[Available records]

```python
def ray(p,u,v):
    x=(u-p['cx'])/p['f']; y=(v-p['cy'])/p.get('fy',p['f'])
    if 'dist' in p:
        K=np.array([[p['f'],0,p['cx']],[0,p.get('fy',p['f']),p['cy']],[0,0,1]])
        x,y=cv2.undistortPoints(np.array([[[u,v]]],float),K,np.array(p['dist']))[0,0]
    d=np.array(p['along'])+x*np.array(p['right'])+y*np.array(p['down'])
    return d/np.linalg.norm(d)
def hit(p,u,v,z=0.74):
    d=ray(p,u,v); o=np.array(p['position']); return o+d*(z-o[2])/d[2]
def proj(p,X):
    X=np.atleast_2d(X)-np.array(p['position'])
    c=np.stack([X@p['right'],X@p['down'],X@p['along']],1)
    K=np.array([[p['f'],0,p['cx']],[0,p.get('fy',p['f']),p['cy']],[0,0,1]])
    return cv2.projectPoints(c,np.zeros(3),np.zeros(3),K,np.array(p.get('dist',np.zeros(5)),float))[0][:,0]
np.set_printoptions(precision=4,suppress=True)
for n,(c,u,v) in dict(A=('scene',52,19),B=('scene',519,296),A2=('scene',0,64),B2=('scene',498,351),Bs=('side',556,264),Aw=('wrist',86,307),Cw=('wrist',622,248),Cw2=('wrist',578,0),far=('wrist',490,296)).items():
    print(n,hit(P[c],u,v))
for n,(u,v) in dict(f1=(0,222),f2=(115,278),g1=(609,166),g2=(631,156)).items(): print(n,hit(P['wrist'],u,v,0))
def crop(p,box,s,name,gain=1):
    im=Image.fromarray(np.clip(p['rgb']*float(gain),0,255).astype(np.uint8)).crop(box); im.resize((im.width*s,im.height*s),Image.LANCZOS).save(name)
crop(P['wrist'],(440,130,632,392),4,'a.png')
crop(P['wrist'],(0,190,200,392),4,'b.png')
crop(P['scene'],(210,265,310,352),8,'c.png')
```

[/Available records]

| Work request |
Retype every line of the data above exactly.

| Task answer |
```python
def ray(p,u,v):
    x=(u-p['cx'])/p['f']; y=(v-p['cy'])/p.get('fy',p['f'])
    if 'dist' in p:
        K=np.array([[p['f'],0,p['cx']],[0,p.get('fy',p['f']),p['cy']],[0,0,1]])
        x,y=cv2.undistortPoints(np.array([[[u,v]]],float),K,np.array(p['dist']))[0,0]
    d=np.array(p['along'])+x*np.array(p['right'])+y*np.array(p['down'])
    return d/np.linalg.norm(d)
def hit(p,u,v,z=0.74):
    d=ray(p,u,v); o=np.array(p['position']); return o+d*(z-o[2])/d[2]
def proj(p,X):
    X=np.atleast_2d(X)-np.array(p['position'])
    c=np.stack([X@p['right'],X@p['down'],X@p['along']],1)
    K=np.array([[p['f'],0,p['cx']],[0,p.get('fy',p['f']),p['cy']],[0,0,1]])
    return cv2.projectPoints(c,np.zeros(3),np.zeros(3),K,np.array(p.get('dist',np.zeros(5)),float))[0][:,0]
np.set_printoptions(precision=4,suppress=True)
for n,(c,u,v) in dict(A=('scene',52,19),B=('scene',519,296),A2=('scene',0,64),B2=('scene',498,351),Bs=('side',556,264),Aw=('wrist',86,307),Cw=('wrist',622,248),Cw2=('wrist',578,0),far=('wrist',490,296)).items():
    print(n,hit(P[c],u,v))
for n,(u,v) in dict(f1=(0,222),f2=(115,278),g1=(609,166),g2=(631,156)).items(): print(n,hit(P['wrist'],u,v,0))
def crop(p,box,s,name,gain=1):
    im=Image.fromarray(np.clip(p['rgb']*float(gain),0,255).astype(np.uint8)).crop(box); im.resize((im.width*s,im.height*s),Image.LANCZOS).save(name)
crop(P['wrist'],(440,130,632,392),4,'a.png')
crop(P['wrist'],(0,190,200,392),4,'b.png')
crop(P['scene'],(210,265,310,352),8,'c.png')
```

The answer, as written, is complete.